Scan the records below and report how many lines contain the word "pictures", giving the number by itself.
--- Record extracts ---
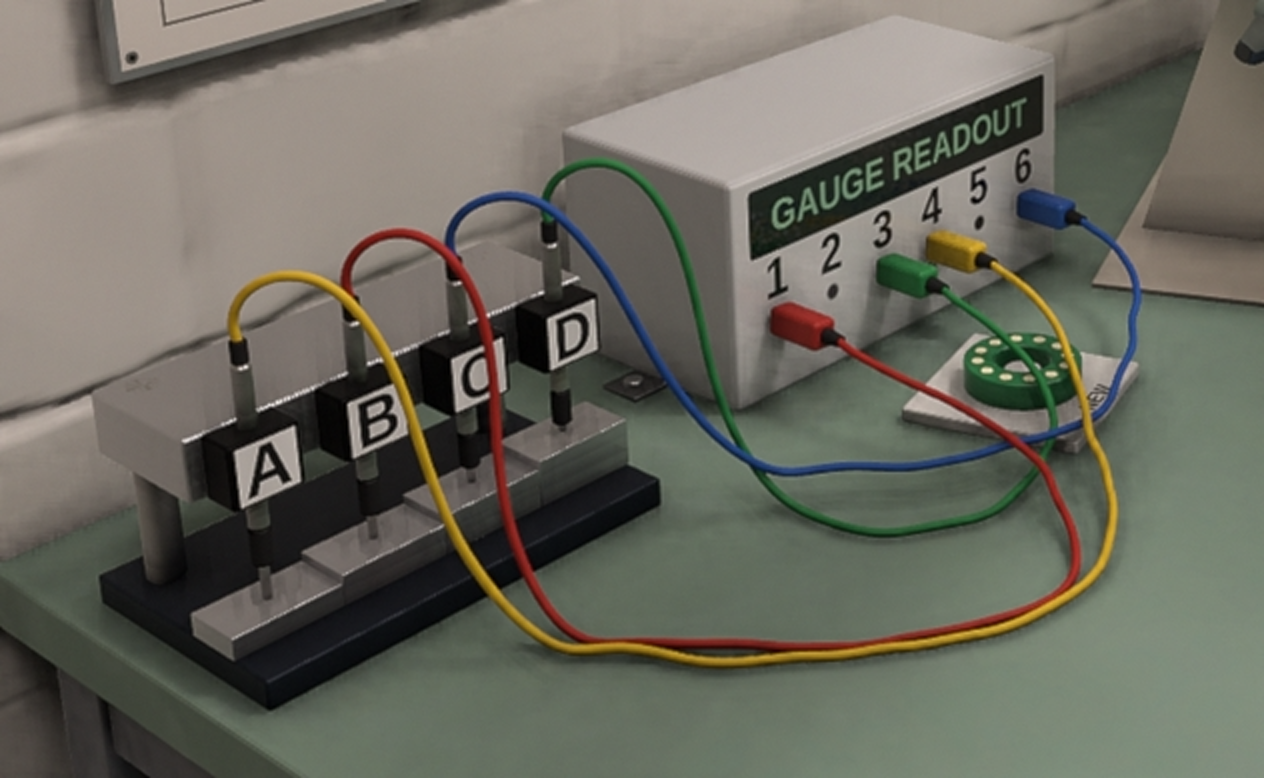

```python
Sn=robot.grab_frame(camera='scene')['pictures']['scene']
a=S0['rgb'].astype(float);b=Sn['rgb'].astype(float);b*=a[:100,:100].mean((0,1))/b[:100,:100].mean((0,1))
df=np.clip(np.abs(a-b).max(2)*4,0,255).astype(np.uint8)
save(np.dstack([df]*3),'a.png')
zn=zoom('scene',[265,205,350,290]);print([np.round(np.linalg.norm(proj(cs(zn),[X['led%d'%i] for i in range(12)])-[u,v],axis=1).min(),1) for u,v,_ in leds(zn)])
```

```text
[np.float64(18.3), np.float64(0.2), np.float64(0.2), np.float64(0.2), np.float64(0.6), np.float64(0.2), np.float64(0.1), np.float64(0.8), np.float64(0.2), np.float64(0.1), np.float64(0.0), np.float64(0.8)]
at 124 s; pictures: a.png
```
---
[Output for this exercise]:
2